Затем, когда ей было четырнадцать… понимаете, меня там тогда не было, — сказал Аберфорт. — Если б я там был, я, может, сумел бы ее успокоить. У нее был один из приступов, а моя мать была уже не так молода, и… это вышло случайно. Ариана не могла удерживать себя. Но моя мать была убита.
Гарри ощущал кошмарную смесь жалости и отвращения; он не хотел больше слушать, но Аберфорт продолжал говорить, и Гарри подивился, сколько времени прошло с того момента, когда он в последний раз говорил об этом; да и говорил ли когда-нибудь вообще, на самом-то деле.
— Вот, это убило Альбусу его путешествие вокруг света с маленьким Доуджем. Они оба пришли на похороны моей матери, а затем Доудж отправился один, а Альбус остался как глава семьи. Ха!
Аберфорт плюнул в огонь.
— Я бы за ней присмотрел, я ему сказал, школа меня не волновала, я бы остался дома и все бы сделал. Он мне ответил, что я должен закончить образование, и что он продолжит то, что делала моя мать. Кое-какое понижение для мистера Великолепного, присматривать за полубезумной сестричкой и следить, чтобы она не взрывала весь дом раз в два дня, за это призов не дают. Но он нормально справлялся несколько недель… пока этот не появился.
Теперь выражение лица Аберфорта было угрожающим.
— Гринделвальд. И наконец-то мой братец нашел равного себе, чтобы поговорить, кого-то такого же блестящего и гениального, как он. И присмотр за Арианой отошел назад, пока они рожали всякие свои планы нового волшебного мира, и искали Реликвии, и что там еще они делали, что им было интересно. Великие планы ради всех волшебников, и если об одной маленькой девочке забывали, какое это имело значение, если Альбус трудился во имя большего блага?
Но через несколько недель мне это надоело, да. Мне уже почти пора было возвращаться в Хогвартс, так что я сказал им обоим, лицо в лицо, как вам говорю сейчас, — Аберфорт посмотрел вниз на Гарри, и не требовалось богатого воображения, чтобы представить себе его подростком, худым и сердитым, противостоящим старшему брату. — Я сказал ему, тебе бы лучше это прекратить, сейчас же. Ты не можешь ее перевозить, она не в таком состоянии, ты не можешь взять ее с собой, куда вы там планируете пойти, когда толкаете ваши умные речи, пытаясь разжечь своих сторонников. Ему это не понравилось, — глаза Аберфорта на краткий миг были заслонены отблеском огня на линзах очков; они вновь засияли слепым белым светом. — Гринделвальду это совсем не понравилось. Он рассердился. Он начал рассказывать мне, каким маленьким глупым ребенком я был, пытаясь стоять на пути его и моего блестящего братца… неужели я не понимаю, мою бедную сестру не нужно будет прятать, когда они изменят мир, и выведут волшебников из укрытия, и научат муглей знать свое место?

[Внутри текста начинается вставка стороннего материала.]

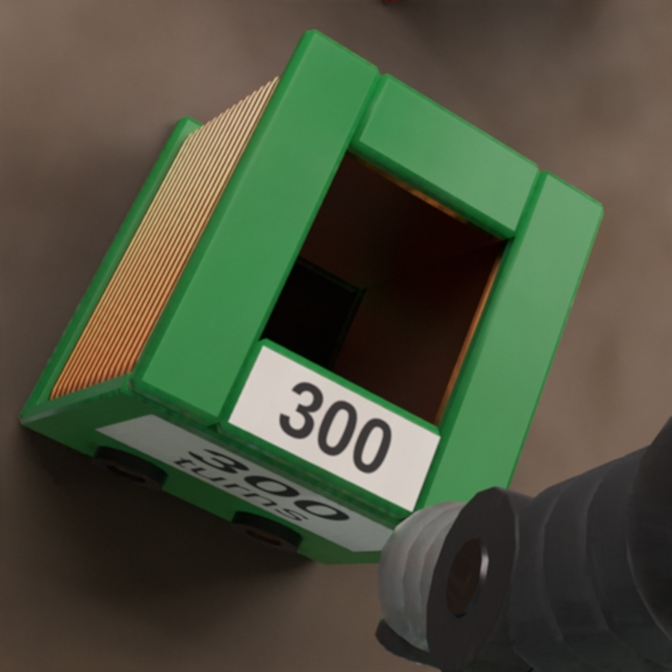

И тогда началась ссора… и я вытащил свою палочку, а он свою, и я получил проклятье Круциатус от лучшего друга моего брата — и Альбус попытался его остановить, и тогда мы все трое дрались, и вспышки и грохот ее включили, она не могла сдержаться…
Лицо Аберфорта стремительно бледнело, словно он получил смертельную рану.
— …и я думаю, она хотела помочь, но она сама не знала, что она делает, и я не знаю, кто из нас сделал это, это мог быть любой из нас… и она была мертва.
Его голос осекся на последнем слове, и он рухнул в ближайшее кресло. Лицо Гермионы было мокрым от слез, Рон был почти так же бледен, как Аберфорт. Гарри не чувствовал ничего, кроме отвращения; он желал, чтобы он никогда этого не слышал, чтобы он мог вымыть это из памяти.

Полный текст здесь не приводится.